Last year, Nicole Guillaumet — who worked as Sundance’s co-director from its early days in 1985 all the way through 2002 — told IndieWire’s Eric Kohn …
“Film festivals are accessible only to those who can afford them. Attending in person has become an exclusive experience. It is very expensive and excludes many young people who cannot afford to pay often exorbitant rates for access, or passes,” says Guillaumet.
Over the past 19 months, as we have continued to live through history in the making, it was only a matter of time — and survival — that moved film festival administrators to adapt to unprecedented circumstances by going online for the very first time.

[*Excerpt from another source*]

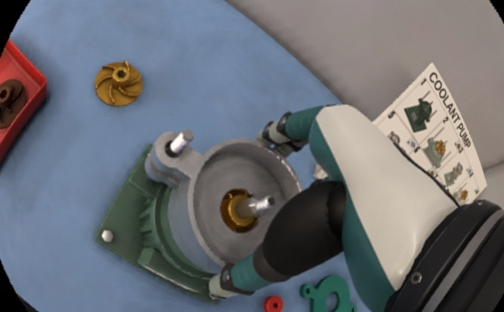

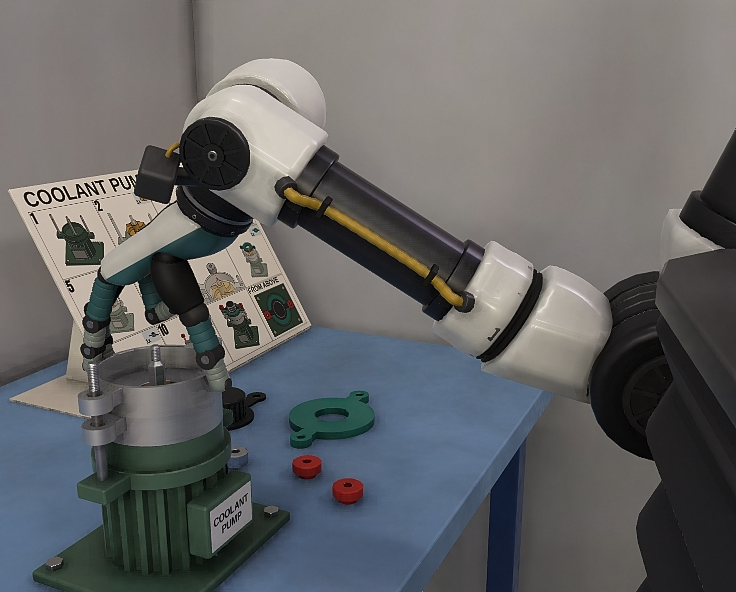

Guillaumet sees the move toward hybrid film festivals as a needed shift toward democratized access. “The impact on future audiences and future filmmakers will be enormous,” she said. “We need both virtual and in-person festivals.”
Existential questions about the future of cinema-going are nothing new for Festival administrators. Over the past number of years, the rise of streaming services and the accompanying decline in ticket sales have prompted much hand-wringing over the relevance of the in-cinema experience, with the coronavirus pandemic amplifying those anxieties as Festivals faced an apocalyptic reality: with theatres darkened across across the globe, and with previous film festival fare bypassing theatres almost entirely — in favour of streaming services such as MUBI, Festival Scope, Docsville, IndiePix and BFI Player, among other festival streaming services, what does the future hold for film festivals like our beloved homegrown VIFF?
Director Christopher Nolan, long a champion of the theatre experience, wrote an op-ed for The Washington Post underlining the human toll of closed theatres and diminished film festivals, urging distributors to re-consider their release plans.
“The theatrical and the festival exhibition community needs strategic and forward-thinking partnership from the studios and distributors,” Nolan wrote. “Much of the current short-term loss is recoverable. When this crisis passes, the need for collective human engagement, the need to live and love and laugh and cry together, will be more powerful than ever. The combination of that pent-up demand and the promise of great new movies will boost local and national economies, and allow film festivals to thrive into the future.”
Perhaps Nolan is right to sound the alarm. The future of the blockbuster Hollywood movie and independent film festivals alike may not be lost, but theatres, festival administrators and independent film studios must prepare for the possibility — and perhaps even, probability — of a grim post-pandemic reality.